Não era amor, era Roma



Ele escolheu não sentir. Simples assim, frio assim, como quem escolhe uma roupa de manhã. E ele sempre achou isso o máximo, certo de que era muito forte e que ser completamente racional era motivo pra medalhas. De longe eu pude ver ele atrapalhado entre os escudos, todo aquele teatro podia convencer muita gente, mas eu sempre soube que sentir não era uma opção e que tinha muito por baixo de toda aquela capa mal remendada. E tinha mesmo, uma pessoa linda, eu juro. Bem, bem escondida, trancada debaixo da cama, como aqueles monstros da infância. Acho triste, covarde e solitário. Fraqueza demais deixar uma pessoa te matar por dentro. Ele se via o herói de Tróia, eu via um guerreiro medroso abaixando a espada pra primeira bandida.

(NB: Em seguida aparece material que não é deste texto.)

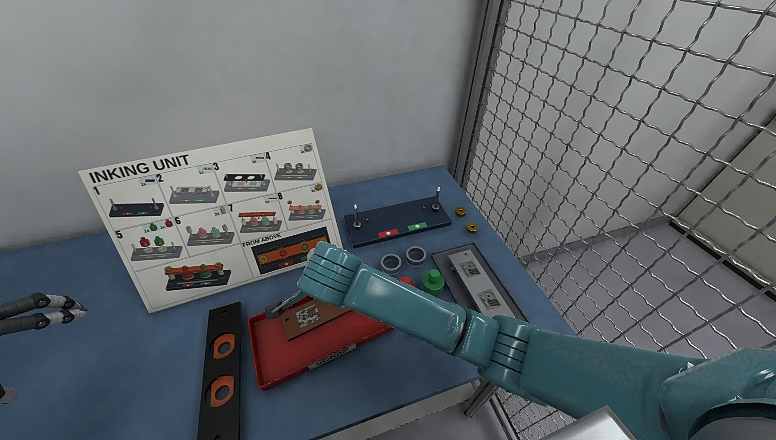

E, por coincidência, teste ou algum tipo de missão, sou casa pra esse tipo de gente que se embaralha toda com essa coisa de sentir e acha mais prático ou cômodo se bloquear. E eu, toda atrapalhada por natureza, tenho que ficar ensinando, arrumando, resgatando, me bagunçando. Enfim, sou jogada no campo de batalha, sem aviso, sem nem que eu perceba. Só que, instintivamente, não sou do tipo que recua, meu ataque não é agressivo e isso, por incrível que pareça, assusta bem mais que uma estratégia friamente calculada ou uma fuga de mestre. Quem vive se escondendo atrás de uma máscara não suporta a ideia de alguém descrevendo e percebendo cada gesto por trás, tudo que é tão rigorosamente protegido e escondido. Tem gente que não quer ser resgatada e eu sou livre demais pra viver com alguém prisioneiro. Tecnicamente, não ganhei a batalha. Sinceramente, não fui eu que perdi.